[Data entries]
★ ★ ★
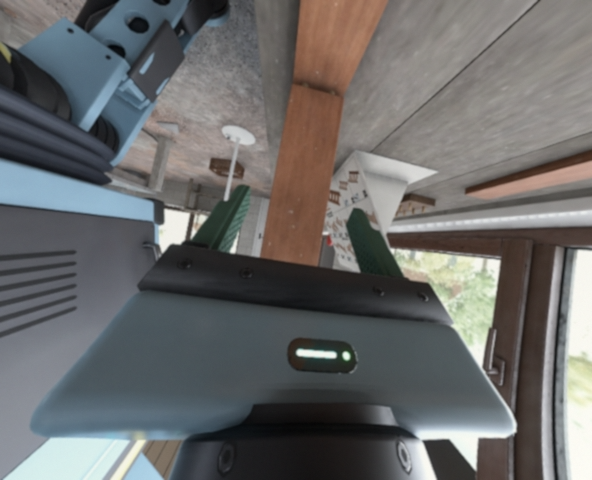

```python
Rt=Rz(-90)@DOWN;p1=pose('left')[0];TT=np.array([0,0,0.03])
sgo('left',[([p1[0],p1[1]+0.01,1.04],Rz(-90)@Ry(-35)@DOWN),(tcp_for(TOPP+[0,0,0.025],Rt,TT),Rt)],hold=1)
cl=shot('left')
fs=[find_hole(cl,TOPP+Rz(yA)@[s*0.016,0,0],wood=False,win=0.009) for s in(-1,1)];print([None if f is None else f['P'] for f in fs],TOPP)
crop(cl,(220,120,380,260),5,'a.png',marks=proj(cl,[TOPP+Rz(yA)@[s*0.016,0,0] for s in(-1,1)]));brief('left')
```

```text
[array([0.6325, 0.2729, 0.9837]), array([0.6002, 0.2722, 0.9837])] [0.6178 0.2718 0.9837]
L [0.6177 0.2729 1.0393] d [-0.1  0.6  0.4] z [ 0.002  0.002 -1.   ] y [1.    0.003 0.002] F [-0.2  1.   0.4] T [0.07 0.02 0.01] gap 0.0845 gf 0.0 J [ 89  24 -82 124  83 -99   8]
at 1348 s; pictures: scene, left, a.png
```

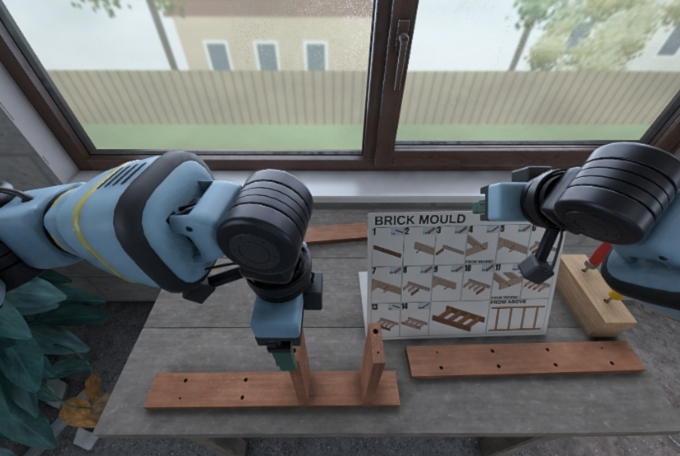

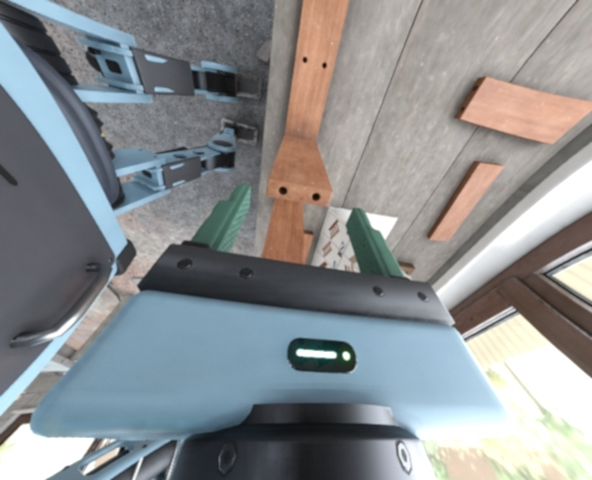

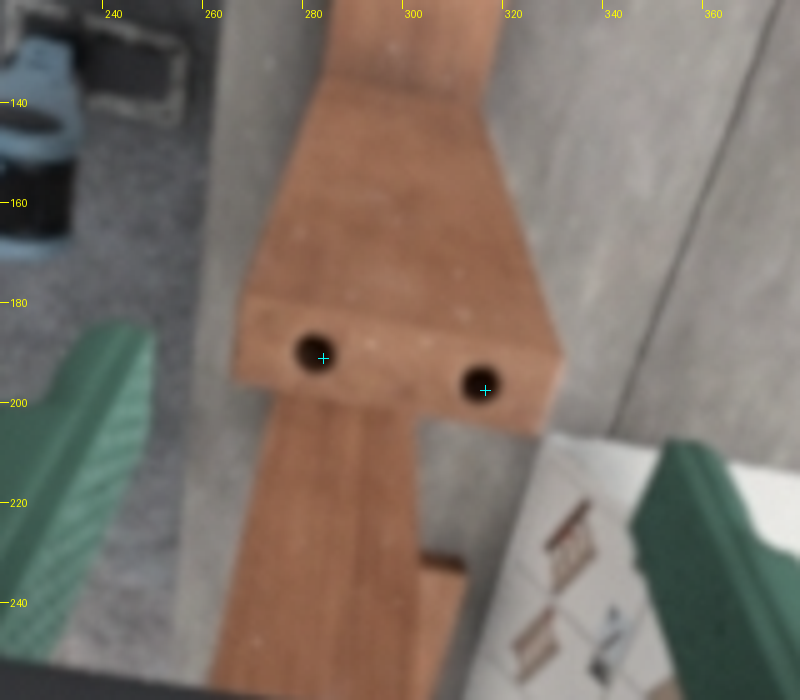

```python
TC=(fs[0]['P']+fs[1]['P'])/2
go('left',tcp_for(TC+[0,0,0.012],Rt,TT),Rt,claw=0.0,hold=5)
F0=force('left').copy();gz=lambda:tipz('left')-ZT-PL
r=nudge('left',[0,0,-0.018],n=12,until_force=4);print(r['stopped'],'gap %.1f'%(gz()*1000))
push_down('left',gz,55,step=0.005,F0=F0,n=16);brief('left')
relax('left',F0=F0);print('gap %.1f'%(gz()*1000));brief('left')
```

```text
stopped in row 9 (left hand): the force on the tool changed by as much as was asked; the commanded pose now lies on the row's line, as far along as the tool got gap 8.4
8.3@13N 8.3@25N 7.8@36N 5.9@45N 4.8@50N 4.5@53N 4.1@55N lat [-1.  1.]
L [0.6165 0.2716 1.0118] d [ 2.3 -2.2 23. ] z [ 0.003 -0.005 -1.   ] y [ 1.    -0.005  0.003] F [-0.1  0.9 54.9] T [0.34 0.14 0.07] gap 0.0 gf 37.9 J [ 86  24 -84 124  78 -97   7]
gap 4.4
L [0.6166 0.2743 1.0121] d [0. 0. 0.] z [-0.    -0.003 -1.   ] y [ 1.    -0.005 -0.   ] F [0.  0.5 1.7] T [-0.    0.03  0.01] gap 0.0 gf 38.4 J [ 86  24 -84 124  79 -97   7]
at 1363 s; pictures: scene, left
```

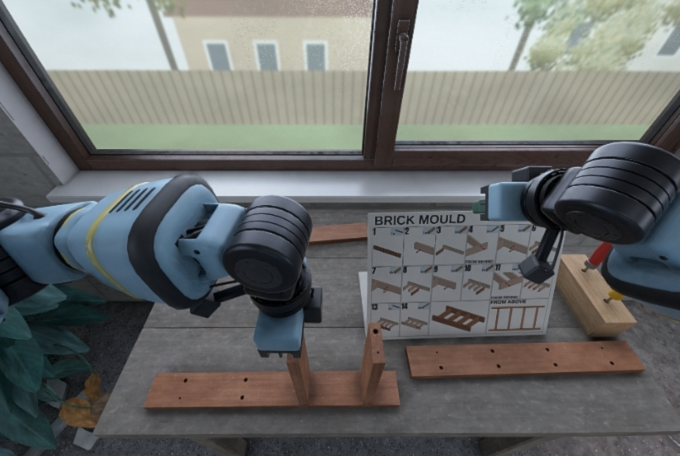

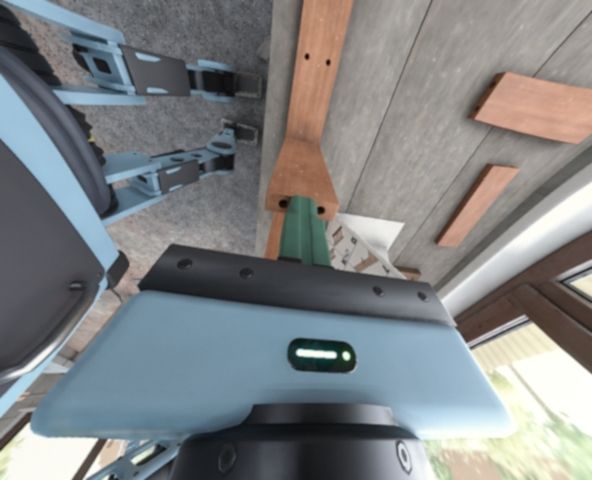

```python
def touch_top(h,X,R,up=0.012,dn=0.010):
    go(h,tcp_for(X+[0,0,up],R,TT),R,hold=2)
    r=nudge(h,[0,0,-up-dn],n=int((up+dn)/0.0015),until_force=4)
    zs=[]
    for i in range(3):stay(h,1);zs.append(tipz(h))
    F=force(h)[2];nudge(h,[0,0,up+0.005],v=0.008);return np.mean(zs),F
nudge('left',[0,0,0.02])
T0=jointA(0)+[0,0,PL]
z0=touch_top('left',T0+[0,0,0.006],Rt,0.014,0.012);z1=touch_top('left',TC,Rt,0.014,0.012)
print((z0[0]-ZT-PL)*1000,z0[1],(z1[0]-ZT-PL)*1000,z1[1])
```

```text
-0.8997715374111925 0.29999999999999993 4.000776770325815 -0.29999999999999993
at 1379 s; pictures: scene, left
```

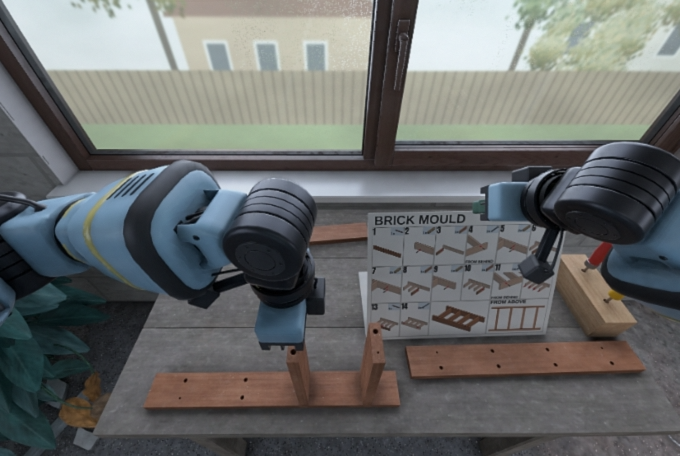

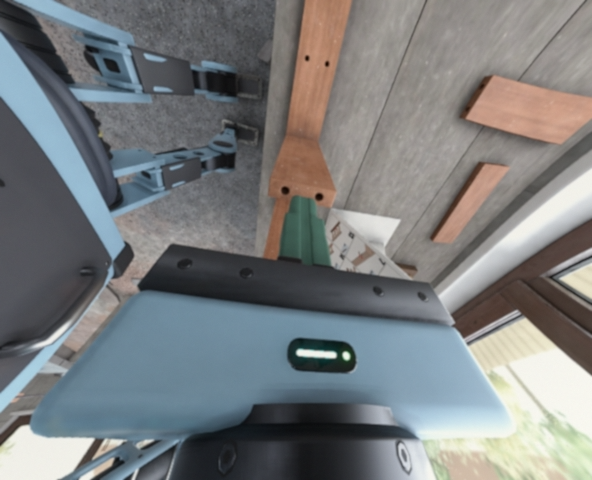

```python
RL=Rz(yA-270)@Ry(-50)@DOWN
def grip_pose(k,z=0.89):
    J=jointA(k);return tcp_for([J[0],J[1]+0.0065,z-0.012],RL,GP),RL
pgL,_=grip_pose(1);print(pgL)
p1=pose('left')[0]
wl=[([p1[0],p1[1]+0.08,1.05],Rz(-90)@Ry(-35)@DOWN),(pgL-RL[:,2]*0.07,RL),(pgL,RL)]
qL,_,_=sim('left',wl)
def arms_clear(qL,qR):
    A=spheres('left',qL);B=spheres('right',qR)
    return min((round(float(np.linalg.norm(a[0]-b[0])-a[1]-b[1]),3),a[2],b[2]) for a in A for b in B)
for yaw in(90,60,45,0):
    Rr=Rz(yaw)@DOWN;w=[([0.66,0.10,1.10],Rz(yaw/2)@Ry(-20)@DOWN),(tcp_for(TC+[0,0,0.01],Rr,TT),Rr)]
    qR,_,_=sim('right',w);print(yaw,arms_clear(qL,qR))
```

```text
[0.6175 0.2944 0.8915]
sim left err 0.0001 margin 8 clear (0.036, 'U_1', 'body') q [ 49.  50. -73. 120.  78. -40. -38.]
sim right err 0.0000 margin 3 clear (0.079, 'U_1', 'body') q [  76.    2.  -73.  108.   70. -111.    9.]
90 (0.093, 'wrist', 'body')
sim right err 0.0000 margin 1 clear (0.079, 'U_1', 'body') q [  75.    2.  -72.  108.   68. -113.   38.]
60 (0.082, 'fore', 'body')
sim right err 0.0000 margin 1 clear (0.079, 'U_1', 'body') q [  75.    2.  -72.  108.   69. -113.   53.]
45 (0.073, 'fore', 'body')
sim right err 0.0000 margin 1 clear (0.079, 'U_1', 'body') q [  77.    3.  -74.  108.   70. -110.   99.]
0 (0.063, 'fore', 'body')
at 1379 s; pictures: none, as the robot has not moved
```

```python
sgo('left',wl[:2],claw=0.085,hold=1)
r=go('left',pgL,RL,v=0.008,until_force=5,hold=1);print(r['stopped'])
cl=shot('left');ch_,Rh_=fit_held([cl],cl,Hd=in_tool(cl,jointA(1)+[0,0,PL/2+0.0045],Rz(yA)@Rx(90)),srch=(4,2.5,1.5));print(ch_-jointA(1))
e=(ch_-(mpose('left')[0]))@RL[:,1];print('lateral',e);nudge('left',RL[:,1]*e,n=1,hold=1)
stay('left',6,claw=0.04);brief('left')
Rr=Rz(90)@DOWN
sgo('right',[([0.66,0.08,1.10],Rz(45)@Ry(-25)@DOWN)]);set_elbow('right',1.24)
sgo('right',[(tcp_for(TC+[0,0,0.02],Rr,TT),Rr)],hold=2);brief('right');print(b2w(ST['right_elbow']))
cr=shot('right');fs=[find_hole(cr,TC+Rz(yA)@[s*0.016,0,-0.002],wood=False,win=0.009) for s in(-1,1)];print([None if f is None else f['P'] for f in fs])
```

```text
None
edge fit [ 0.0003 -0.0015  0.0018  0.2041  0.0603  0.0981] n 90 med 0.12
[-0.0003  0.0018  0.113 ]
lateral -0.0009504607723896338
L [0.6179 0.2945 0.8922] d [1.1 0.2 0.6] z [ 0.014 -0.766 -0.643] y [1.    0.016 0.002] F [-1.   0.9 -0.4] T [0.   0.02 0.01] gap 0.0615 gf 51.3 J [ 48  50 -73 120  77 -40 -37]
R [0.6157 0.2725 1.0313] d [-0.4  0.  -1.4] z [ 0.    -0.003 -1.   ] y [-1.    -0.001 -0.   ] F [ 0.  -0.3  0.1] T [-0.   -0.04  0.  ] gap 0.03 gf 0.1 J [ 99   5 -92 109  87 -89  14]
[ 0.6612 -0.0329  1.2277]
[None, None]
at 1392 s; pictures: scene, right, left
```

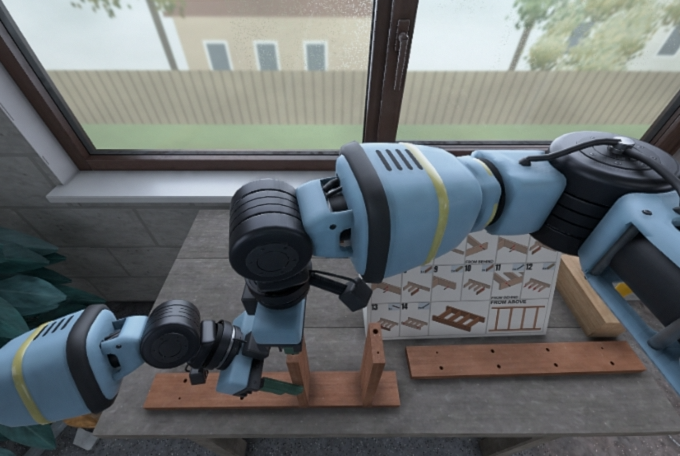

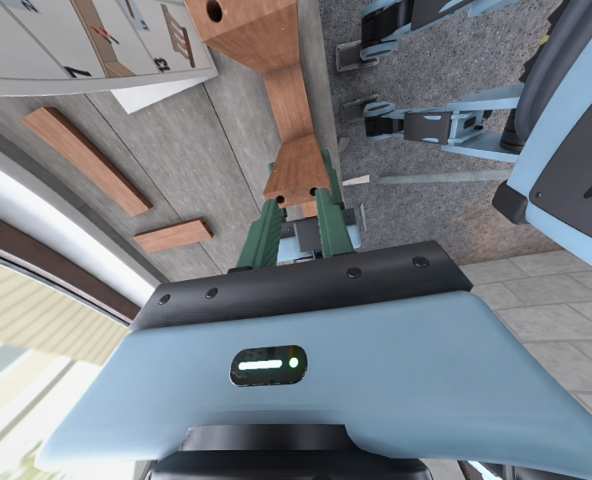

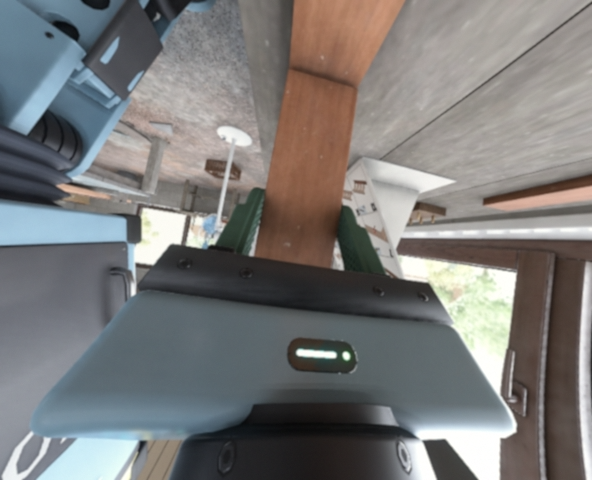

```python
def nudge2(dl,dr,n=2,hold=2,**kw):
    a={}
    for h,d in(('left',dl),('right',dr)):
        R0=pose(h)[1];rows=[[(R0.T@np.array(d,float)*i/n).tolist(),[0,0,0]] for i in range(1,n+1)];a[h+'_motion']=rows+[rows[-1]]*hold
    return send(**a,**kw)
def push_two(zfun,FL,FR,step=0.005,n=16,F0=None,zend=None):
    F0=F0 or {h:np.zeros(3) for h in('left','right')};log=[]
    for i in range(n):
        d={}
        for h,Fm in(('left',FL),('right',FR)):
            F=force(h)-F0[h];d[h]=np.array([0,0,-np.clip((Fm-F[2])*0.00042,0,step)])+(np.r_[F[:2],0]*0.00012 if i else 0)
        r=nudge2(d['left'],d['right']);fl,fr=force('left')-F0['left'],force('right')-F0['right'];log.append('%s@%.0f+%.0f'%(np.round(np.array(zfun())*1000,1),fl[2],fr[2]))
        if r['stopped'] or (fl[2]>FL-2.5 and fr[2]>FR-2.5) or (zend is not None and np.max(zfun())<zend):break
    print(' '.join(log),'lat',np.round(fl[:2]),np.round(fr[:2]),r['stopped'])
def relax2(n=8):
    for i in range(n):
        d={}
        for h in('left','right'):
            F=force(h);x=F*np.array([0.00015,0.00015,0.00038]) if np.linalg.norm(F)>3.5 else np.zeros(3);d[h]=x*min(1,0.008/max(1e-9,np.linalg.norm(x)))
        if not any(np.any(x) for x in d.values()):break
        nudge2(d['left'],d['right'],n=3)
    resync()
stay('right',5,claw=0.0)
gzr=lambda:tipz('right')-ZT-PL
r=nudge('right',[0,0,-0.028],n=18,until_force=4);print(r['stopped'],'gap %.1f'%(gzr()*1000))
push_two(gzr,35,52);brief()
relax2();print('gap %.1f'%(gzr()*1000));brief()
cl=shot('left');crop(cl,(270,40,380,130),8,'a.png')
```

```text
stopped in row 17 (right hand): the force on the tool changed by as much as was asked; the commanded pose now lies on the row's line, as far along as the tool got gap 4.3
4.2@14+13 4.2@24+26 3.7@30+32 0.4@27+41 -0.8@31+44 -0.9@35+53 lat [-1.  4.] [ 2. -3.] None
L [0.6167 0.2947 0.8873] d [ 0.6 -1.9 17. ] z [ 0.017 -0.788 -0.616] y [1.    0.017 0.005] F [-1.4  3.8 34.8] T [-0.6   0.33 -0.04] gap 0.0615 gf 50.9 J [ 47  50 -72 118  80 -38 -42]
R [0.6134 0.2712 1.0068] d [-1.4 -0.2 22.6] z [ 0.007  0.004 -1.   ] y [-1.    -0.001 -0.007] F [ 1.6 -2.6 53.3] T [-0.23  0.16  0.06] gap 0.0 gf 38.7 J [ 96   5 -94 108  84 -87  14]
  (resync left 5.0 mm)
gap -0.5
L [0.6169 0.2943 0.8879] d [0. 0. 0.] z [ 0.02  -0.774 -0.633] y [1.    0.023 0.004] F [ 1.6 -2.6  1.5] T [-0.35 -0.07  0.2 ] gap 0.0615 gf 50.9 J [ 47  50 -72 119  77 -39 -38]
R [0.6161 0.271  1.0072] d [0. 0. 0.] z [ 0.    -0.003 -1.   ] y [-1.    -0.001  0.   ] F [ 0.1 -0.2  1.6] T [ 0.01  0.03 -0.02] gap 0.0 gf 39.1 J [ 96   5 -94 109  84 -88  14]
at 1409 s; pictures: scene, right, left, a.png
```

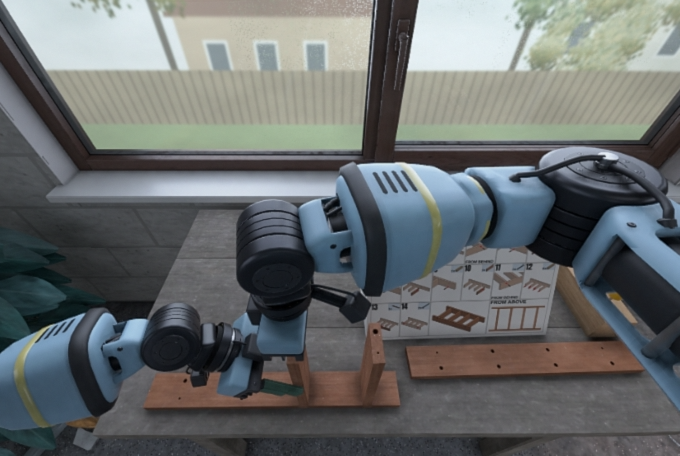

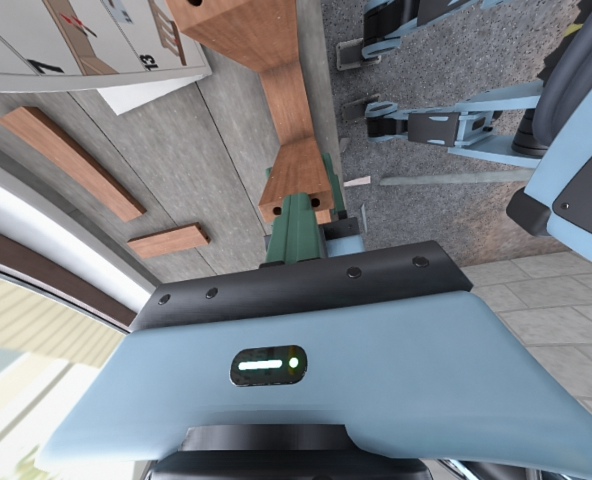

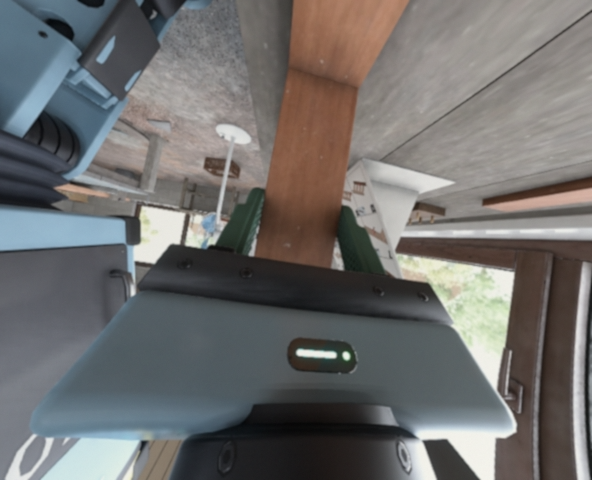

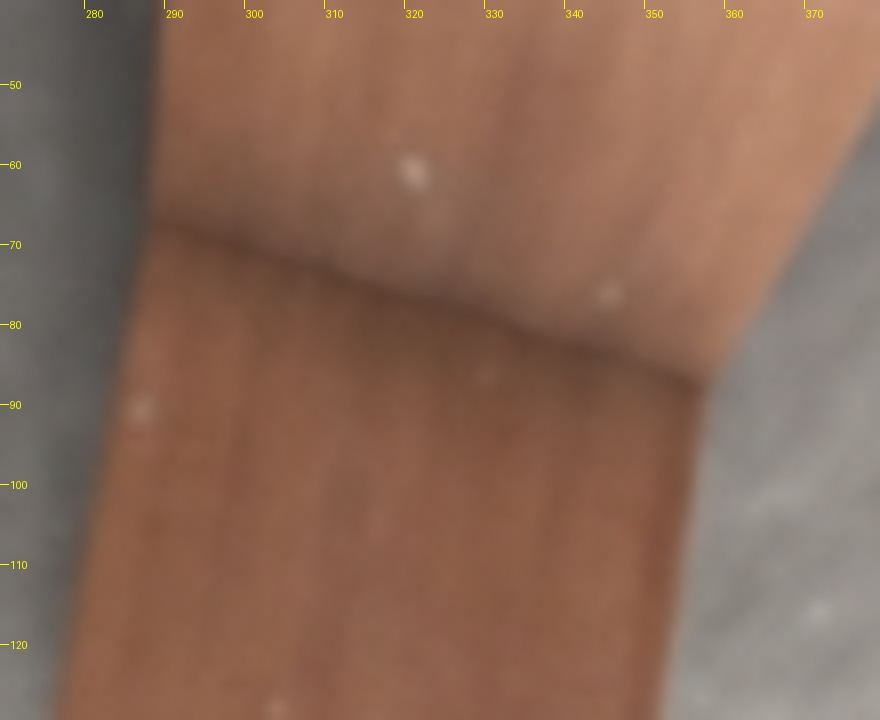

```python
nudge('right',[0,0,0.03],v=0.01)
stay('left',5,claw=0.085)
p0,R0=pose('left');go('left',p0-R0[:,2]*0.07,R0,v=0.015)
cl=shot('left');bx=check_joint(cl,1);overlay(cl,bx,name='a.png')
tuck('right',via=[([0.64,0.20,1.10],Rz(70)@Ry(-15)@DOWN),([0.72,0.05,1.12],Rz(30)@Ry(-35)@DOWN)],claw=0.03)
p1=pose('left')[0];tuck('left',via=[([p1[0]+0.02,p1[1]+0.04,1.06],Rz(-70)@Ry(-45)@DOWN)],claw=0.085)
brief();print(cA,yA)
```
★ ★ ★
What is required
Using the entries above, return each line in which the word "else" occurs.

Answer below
fs=[find_hole(cl,TOPP+Rz(yA)@[s*0.016,0,0],wood=False,win=0.009) for s in(-1,1)];print([None if f is None else f['P'] for f in fs],TOPP)
cr=shot('right');fs=[find_hole(cr,TC+Rz(yA)@[s*0.016,0,-0.002],wood=False,win=0.009) for s in(-1,1)];print([None if f is None else f['P'] for f in fs])
            F=force(h)-F0[h];d[h]=np.array([0,0,-np.clip((Fm-F[2])*0.00042,0,step)])+(np.r_[F[:2],0]*0.00012 if i else 0)
            F=force(h);x=F*np.array([0.00015,0.00015,0.00038]) if np.linalg.norm(F)>3.5 else np.zeros(3);d[h]=x*min(1,0.008/max(1e-9,np.linalg.norm(x)))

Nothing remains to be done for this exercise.